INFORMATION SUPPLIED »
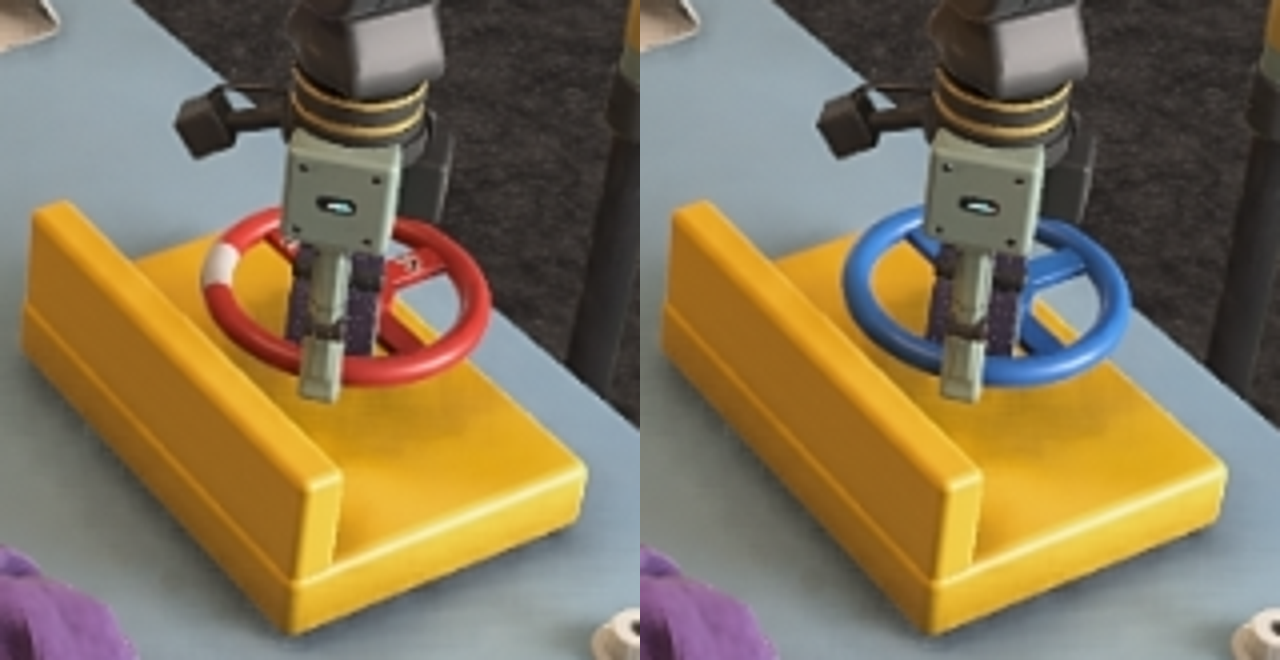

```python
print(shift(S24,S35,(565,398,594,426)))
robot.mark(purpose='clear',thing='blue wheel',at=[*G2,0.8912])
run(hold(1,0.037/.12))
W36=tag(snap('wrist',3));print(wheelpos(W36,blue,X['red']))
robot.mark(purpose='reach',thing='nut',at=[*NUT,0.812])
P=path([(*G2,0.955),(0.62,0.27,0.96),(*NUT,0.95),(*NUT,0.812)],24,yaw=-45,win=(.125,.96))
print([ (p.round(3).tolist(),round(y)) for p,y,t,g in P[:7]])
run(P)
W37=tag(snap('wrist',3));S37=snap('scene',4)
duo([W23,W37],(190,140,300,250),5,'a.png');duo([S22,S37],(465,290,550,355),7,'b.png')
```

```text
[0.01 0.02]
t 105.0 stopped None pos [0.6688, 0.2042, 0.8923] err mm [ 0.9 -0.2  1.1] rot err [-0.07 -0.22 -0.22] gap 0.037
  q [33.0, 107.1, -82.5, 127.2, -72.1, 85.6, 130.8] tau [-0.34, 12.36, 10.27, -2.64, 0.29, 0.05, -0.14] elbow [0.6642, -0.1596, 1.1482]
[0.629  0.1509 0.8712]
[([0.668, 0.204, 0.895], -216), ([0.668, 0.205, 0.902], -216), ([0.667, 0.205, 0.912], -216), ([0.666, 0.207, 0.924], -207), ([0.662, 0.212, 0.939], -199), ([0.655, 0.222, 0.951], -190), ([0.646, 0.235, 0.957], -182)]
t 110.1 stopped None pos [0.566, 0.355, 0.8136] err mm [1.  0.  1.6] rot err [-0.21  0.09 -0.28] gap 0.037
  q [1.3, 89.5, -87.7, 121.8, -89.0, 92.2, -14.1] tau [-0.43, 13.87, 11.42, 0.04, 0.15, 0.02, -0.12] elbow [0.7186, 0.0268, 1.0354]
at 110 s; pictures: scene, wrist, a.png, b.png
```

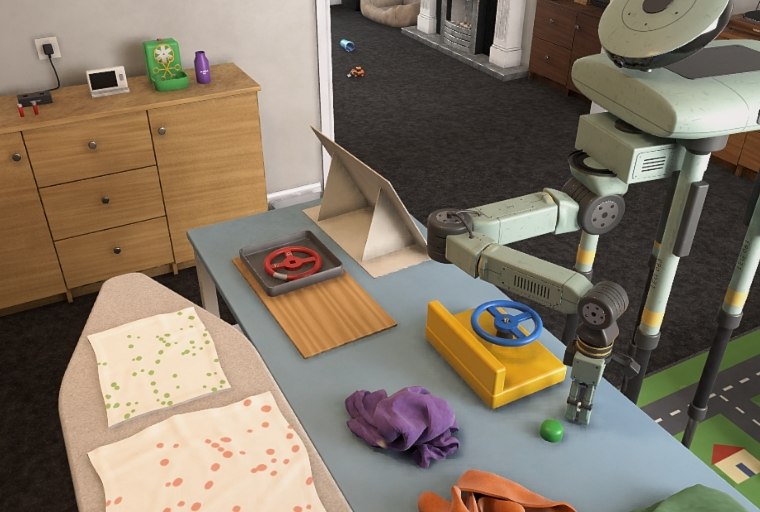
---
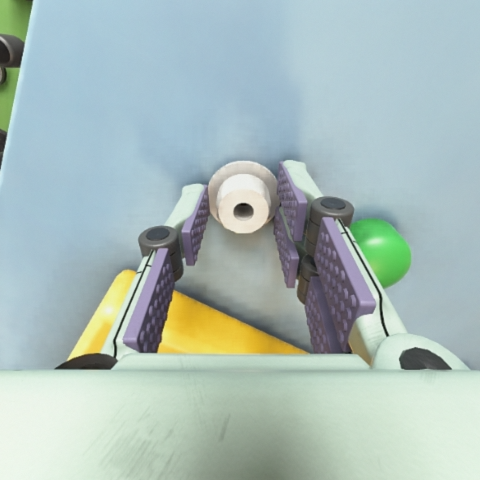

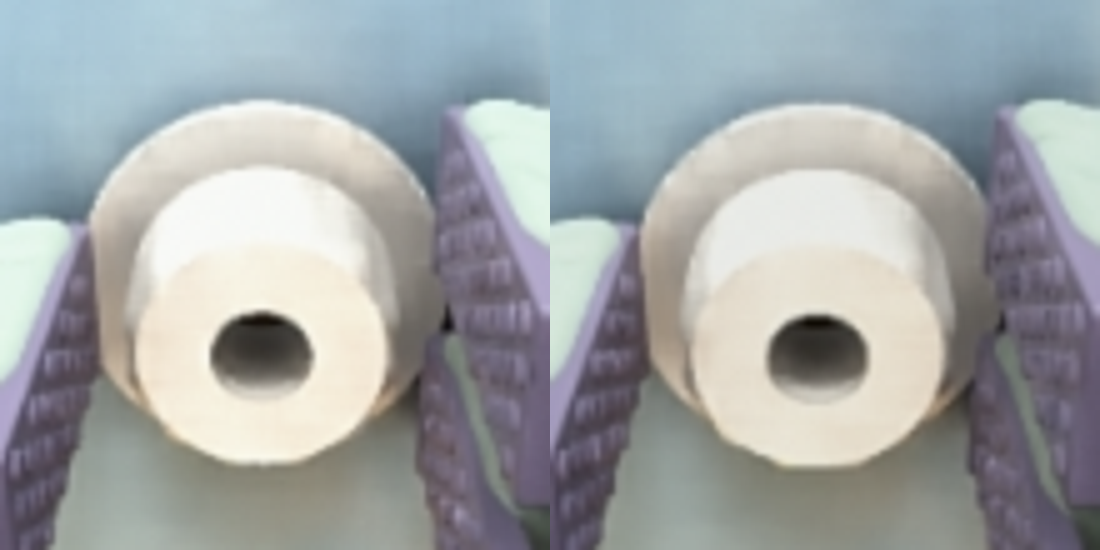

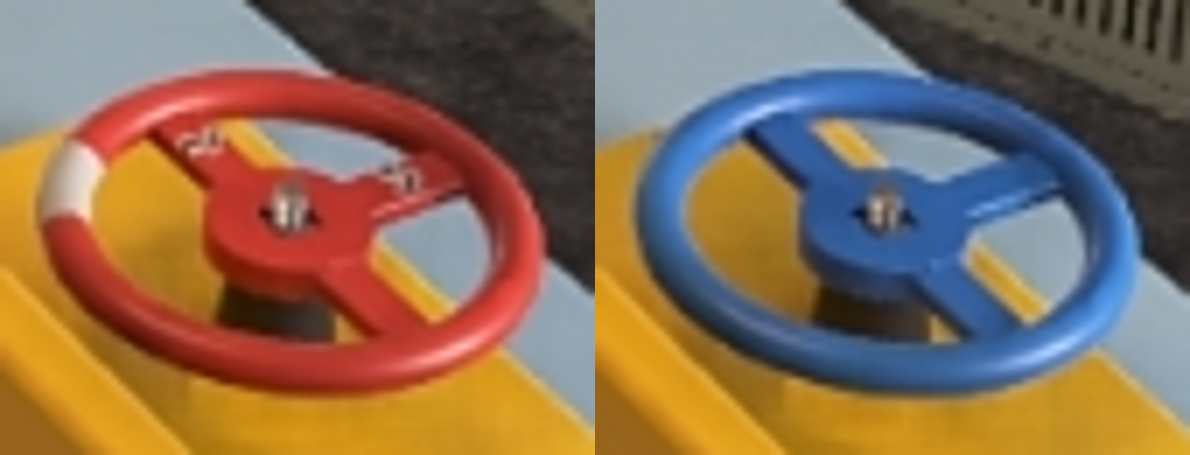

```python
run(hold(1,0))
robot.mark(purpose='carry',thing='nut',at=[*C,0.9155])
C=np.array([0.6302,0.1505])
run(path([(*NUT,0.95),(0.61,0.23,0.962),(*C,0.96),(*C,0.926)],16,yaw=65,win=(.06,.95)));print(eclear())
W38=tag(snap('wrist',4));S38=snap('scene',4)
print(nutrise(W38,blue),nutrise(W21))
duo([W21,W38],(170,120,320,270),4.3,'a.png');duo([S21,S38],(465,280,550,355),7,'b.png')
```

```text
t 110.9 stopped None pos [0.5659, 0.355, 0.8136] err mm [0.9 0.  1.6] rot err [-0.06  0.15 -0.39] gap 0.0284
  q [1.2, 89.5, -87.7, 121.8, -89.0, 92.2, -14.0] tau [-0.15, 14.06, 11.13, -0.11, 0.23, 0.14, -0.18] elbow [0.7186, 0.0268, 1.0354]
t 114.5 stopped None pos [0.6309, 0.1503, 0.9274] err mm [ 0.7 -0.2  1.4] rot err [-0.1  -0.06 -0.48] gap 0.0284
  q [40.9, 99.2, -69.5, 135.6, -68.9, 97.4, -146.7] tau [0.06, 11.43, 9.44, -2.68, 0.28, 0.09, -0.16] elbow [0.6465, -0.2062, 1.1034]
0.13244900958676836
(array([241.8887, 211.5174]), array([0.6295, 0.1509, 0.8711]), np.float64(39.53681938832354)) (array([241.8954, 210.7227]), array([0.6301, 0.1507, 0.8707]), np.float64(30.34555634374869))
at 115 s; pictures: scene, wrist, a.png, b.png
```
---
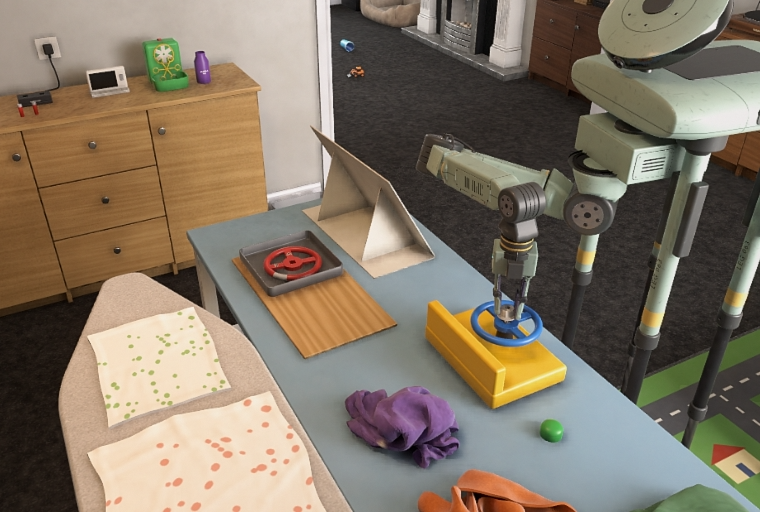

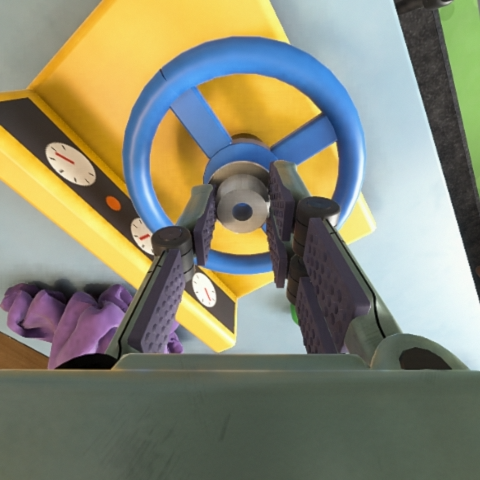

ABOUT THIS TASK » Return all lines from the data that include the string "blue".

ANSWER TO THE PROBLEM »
robot.mark(purpose='clear',thing='blue wheel',at=[*G2,0.8912])
W36=tag(snap('wrist',3));print(wheelpos(W36,blue,X['red']))
print(nutrise(W38,blue),nutrise(W21))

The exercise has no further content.